The prison’s medical staff has consistently observed Greene’s strange behavior. One doctor described the inmate as “mentally unstable,” engaging in “yoga-ish contortions of his body.” In one instance, Greene was behaving so bizarrely that the doctor couldn’t complete her physical exam of him. Finally, Greene’s personal writings, according to the clemency petition, “reflect fixed delusions.”

In his last will and testament, Greene asked for his head to be surgically removed after the execution so his brain can be examined. He believes that this examination will prove his imagined injuries are real. 

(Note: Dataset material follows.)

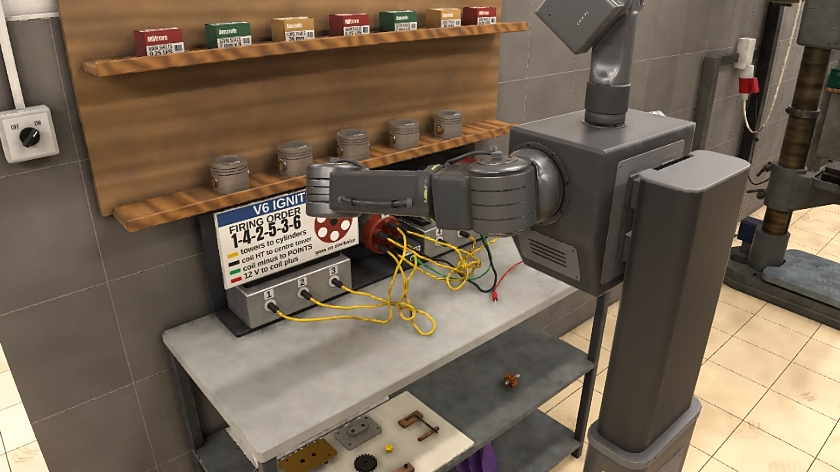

In early October, the Arkansas Parole Board declined to spare Greene’s life. Late last month, 28 mental health officials sent a letter to Arkansas Gov. Asa Hutchinson urging him to halt the execution because of Greene’s illness. “Although we personally hold different positions on the death penalty as policy,” they wrote, “we are united in the belief that the execution of a man as mentally ill as Jack Greene would be morally and ethically wrong.”

Last Friday, Judge Jodi Raines Dennis of the Jefferson County Circuit Court dismissed a complaint Greene’s lawyers filed in September asking to halt his execution, and Gov. Hutchinson cleared the way for him to be put to death. “Jack Greene acknowledged that he understands he is being executed for the murder of Sidney Burnett,” Hutchinson said in a statement. “He is competent to be executed.”